Un actionnaire peut-il déposer une résolution après la date limite ?
En principe non. Toutefois, si le dirigeant accepte par écrit et que l’ensemble des actionnaires y consent à l’unanimité lors de la séance, la résolution peut être examinée. Un tel assouplissement doit être prévu par les statuts et consigné dans le procès-verbal.

Le président AG peut-il refuser une résolution jugée contraire à l’intérêt social ?
Il peut la refuser uniquement si elle est manifestement illicite ou si elle contrevient aux statuts. Dans tous les autres cas, il est tenu de la soumettre au vote, quitte à émettre un avis défavorable.

Quel est le risque si le quorum n’est pas atteint mais que les résolutions sont quand même votées ?
Les décisions sont nulles et la responsabilité des dirigeants peut être engagée. Les actionnaires lésés disposent d’un délai de trois ans pour agir en nullité devant le tribunal.
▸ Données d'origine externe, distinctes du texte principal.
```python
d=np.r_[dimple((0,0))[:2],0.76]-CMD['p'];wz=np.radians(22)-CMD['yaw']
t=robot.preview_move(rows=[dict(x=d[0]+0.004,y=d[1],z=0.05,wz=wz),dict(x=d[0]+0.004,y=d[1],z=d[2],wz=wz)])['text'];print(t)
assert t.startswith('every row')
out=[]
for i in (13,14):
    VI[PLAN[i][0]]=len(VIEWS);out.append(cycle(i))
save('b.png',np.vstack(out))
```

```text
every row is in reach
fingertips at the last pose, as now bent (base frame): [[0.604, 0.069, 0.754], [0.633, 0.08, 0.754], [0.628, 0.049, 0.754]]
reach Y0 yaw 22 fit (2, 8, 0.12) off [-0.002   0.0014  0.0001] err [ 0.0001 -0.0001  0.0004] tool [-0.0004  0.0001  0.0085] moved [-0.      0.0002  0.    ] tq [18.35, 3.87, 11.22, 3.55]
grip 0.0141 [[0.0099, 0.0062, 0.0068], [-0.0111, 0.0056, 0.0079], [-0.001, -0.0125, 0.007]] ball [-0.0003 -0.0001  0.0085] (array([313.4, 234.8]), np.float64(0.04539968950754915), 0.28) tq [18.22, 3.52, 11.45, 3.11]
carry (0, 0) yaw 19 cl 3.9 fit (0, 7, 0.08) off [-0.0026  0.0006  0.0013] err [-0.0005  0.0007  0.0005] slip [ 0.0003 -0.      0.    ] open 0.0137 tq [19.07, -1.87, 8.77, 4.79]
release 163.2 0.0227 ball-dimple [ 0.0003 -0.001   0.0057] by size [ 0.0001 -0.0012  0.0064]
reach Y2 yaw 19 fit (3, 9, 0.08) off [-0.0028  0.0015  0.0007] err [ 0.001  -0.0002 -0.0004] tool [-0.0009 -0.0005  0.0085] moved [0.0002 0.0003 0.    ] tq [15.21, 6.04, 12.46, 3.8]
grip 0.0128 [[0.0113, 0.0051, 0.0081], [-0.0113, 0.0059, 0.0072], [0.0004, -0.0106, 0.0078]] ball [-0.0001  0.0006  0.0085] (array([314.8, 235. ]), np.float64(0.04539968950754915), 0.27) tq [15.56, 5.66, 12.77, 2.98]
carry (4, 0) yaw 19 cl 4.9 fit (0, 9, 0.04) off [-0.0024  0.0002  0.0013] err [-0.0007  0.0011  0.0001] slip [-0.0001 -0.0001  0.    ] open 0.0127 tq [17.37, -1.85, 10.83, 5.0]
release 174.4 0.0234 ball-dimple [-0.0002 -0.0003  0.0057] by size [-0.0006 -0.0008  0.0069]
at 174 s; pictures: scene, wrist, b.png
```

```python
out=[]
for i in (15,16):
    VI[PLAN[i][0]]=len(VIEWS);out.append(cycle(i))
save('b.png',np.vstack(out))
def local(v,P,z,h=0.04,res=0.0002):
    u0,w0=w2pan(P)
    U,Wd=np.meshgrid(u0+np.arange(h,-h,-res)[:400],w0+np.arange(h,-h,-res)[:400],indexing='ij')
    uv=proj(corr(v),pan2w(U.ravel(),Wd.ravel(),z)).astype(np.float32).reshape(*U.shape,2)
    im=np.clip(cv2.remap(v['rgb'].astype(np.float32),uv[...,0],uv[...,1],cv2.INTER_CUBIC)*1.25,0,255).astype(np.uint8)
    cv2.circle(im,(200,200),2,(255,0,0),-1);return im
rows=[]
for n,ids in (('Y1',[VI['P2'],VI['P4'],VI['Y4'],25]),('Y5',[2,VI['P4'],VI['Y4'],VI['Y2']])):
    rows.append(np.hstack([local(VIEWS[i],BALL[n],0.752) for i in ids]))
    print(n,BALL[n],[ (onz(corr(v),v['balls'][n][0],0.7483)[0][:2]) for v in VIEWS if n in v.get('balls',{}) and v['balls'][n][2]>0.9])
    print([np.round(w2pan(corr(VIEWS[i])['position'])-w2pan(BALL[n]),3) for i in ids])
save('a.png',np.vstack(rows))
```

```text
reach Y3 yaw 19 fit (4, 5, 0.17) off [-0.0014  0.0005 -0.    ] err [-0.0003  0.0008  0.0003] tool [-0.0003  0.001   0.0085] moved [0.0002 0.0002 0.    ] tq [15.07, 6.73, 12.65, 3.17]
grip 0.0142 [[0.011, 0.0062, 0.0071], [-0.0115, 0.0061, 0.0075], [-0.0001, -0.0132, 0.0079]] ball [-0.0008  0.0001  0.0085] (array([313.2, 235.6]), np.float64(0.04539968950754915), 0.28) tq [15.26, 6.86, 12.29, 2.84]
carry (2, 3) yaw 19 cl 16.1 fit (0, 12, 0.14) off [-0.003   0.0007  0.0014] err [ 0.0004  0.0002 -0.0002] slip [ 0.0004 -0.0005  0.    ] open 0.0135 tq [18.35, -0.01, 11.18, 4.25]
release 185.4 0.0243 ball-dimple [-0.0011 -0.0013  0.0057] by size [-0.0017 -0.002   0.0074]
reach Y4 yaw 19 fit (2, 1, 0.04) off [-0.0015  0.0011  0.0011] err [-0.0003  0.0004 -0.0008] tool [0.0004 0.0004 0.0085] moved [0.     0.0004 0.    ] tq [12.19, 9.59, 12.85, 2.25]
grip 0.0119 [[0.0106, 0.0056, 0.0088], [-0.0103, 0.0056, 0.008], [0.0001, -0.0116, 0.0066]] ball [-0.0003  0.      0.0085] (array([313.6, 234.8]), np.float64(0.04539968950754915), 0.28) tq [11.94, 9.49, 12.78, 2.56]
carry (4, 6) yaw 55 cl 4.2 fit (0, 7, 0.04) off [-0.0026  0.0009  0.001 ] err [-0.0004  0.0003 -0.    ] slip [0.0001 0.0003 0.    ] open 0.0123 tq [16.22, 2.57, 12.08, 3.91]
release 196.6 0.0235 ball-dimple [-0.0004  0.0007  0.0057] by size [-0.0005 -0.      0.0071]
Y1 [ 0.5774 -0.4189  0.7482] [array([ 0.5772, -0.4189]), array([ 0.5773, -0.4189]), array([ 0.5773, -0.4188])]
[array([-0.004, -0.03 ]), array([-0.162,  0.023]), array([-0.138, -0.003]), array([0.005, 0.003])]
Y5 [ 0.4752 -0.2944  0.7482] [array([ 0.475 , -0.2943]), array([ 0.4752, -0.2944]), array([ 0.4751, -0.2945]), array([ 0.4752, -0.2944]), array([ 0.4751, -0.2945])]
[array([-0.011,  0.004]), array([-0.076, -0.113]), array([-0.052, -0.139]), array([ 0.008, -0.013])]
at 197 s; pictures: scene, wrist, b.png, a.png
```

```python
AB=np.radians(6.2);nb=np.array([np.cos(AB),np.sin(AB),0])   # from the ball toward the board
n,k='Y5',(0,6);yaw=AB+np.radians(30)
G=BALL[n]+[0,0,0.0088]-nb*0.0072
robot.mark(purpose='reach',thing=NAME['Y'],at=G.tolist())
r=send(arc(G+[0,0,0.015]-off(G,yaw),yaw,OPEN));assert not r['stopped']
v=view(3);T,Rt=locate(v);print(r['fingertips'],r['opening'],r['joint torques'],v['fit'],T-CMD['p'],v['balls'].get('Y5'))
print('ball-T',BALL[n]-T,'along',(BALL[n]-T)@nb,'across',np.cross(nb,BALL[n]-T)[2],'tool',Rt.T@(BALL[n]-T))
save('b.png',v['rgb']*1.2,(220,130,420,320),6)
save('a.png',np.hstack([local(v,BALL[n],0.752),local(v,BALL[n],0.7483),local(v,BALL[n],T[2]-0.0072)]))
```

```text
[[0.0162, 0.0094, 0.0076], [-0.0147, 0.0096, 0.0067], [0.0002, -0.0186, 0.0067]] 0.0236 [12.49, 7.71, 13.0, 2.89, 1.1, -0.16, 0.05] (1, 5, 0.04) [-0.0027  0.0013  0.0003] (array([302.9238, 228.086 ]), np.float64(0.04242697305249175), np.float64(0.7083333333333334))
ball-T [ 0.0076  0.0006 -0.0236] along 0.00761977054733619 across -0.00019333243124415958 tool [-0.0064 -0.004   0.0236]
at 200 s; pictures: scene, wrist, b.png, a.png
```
Faut-il publier l’ordre du jour sur le site Internet de la société ?
Pour les SA cotées et les associations reconnues d’utilité publique, la publication est obligatoire. Pour les autres structures, elle reste facultative mais fortement conseillée pour renforcer la transparence.

Comment gérer les procurations électroniques ?
Utiliser une plateforme certifiée eIDAS, exiger une double authentification, et vérifier la cohérence entre l’heure de signature et l’heure d’enregistrement afin d’éviter les contestations ultérieures.